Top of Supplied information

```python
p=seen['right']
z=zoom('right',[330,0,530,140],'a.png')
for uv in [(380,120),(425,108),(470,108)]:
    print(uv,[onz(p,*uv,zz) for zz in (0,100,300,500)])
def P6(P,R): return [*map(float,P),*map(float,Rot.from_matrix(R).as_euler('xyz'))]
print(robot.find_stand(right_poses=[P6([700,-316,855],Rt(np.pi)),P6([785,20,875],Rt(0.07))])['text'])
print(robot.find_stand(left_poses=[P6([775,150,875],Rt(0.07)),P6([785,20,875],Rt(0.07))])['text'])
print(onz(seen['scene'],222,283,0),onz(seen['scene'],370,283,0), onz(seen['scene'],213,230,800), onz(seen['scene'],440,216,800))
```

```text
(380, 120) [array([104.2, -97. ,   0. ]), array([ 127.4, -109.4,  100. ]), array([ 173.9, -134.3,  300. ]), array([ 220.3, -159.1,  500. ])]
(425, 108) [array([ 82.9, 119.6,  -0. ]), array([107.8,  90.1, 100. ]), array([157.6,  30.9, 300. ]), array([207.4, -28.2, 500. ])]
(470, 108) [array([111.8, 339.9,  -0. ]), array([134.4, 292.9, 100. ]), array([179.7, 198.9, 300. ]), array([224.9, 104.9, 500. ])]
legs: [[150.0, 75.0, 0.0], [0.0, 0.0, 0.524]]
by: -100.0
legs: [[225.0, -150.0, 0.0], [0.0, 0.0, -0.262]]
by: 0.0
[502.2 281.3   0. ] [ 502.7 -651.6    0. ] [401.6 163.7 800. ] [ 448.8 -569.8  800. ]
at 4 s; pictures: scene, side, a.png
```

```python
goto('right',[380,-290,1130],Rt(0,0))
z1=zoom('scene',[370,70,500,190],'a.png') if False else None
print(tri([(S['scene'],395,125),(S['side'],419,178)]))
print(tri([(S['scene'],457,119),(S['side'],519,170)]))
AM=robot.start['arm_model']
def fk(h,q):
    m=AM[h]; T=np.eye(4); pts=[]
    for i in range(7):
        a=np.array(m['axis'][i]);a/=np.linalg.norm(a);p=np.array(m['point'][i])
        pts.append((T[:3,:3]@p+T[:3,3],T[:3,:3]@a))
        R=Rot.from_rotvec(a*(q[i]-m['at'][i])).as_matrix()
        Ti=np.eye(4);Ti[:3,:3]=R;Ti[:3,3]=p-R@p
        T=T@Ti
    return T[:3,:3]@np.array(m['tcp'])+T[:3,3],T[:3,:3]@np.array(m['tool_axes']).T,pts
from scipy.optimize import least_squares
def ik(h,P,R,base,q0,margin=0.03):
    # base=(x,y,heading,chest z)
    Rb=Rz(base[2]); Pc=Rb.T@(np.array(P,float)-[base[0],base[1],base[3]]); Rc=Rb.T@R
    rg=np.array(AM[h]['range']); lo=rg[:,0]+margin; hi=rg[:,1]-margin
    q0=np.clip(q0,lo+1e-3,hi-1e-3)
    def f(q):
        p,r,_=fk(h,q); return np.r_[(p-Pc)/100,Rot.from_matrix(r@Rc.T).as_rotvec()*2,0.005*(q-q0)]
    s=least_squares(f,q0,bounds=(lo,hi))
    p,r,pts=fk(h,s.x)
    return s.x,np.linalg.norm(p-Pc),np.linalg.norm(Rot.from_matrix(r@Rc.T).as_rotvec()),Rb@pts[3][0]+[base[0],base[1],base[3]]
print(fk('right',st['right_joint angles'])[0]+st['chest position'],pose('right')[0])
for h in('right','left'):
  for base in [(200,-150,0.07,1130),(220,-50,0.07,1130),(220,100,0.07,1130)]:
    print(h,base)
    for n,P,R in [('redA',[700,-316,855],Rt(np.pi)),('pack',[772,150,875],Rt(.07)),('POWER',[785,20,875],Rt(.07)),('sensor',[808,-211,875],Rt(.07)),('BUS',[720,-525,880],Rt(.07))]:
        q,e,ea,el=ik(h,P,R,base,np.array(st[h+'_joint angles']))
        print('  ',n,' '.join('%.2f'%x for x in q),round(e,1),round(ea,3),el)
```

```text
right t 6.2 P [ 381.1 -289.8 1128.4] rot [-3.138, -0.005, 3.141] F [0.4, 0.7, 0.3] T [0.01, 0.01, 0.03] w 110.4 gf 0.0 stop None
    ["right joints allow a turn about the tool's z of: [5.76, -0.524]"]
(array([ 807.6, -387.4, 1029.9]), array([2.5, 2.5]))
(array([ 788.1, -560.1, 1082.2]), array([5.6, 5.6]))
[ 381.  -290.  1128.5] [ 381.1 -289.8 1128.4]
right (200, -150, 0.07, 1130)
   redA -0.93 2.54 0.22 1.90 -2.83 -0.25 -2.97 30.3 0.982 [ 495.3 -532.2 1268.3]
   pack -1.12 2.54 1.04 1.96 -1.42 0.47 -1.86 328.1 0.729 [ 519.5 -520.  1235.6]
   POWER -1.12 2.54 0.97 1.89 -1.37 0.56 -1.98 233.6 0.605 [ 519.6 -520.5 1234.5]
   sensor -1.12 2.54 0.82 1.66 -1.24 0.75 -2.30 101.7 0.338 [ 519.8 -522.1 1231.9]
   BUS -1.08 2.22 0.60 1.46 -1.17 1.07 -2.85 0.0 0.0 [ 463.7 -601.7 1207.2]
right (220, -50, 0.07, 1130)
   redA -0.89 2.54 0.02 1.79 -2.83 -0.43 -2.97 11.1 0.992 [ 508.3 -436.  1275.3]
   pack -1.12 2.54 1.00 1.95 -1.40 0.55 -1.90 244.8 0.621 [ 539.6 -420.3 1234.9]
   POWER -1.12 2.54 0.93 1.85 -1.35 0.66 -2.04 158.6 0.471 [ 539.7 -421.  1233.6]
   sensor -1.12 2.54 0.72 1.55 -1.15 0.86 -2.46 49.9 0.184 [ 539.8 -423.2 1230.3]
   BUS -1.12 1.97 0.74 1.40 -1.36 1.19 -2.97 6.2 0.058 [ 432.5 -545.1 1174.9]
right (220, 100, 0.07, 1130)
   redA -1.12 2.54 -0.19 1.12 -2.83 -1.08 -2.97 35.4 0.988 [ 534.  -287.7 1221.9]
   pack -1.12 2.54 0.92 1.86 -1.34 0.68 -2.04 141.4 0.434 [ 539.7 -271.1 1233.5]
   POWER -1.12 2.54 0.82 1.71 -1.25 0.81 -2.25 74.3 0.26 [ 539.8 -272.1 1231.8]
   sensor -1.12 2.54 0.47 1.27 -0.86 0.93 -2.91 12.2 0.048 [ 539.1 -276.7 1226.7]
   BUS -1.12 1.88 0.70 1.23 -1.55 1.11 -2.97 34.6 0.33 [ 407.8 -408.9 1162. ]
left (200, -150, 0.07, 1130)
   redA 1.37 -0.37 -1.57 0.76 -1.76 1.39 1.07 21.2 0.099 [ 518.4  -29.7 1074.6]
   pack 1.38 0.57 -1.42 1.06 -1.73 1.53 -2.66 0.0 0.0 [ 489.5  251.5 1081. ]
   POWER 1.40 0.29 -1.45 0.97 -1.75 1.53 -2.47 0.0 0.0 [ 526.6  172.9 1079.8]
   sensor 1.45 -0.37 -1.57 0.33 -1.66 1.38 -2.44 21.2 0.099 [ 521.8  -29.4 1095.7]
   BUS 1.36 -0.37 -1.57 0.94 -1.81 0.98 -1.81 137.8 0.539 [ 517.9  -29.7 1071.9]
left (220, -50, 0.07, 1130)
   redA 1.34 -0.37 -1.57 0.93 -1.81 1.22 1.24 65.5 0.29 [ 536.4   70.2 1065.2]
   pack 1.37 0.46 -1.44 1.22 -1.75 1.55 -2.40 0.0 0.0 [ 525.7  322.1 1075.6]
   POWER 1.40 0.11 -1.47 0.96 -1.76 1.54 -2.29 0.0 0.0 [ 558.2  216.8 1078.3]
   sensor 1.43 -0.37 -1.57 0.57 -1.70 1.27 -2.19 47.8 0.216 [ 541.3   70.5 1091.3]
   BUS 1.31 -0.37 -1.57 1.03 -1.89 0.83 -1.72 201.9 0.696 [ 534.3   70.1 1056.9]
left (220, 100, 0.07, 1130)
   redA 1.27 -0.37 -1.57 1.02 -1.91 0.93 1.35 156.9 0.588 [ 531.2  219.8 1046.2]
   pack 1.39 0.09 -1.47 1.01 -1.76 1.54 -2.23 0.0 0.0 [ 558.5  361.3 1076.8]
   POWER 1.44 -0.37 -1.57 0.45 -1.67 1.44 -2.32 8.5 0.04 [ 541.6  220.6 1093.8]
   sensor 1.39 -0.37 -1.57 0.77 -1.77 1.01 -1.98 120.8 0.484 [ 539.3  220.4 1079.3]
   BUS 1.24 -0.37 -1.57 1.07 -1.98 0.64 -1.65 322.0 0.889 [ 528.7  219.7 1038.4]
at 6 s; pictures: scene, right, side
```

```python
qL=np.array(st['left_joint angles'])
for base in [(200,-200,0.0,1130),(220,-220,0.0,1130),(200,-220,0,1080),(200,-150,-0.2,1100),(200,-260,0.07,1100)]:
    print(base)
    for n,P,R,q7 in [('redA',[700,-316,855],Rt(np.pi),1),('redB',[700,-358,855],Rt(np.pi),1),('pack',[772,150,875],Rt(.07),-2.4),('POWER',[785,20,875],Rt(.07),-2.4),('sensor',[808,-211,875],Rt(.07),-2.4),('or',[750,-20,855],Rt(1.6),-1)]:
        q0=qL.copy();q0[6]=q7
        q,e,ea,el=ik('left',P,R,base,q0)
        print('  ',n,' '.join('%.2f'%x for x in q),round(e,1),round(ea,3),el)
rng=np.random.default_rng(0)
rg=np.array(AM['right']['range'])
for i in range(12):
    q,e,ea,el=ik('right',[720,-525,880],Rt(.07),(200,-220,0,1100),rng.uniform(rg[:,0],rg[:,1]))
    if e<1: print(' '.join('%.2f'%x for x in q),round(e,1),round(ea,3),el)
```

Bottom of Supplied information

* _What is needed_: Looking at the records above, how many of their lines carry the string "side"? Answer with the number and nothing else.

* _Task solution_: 4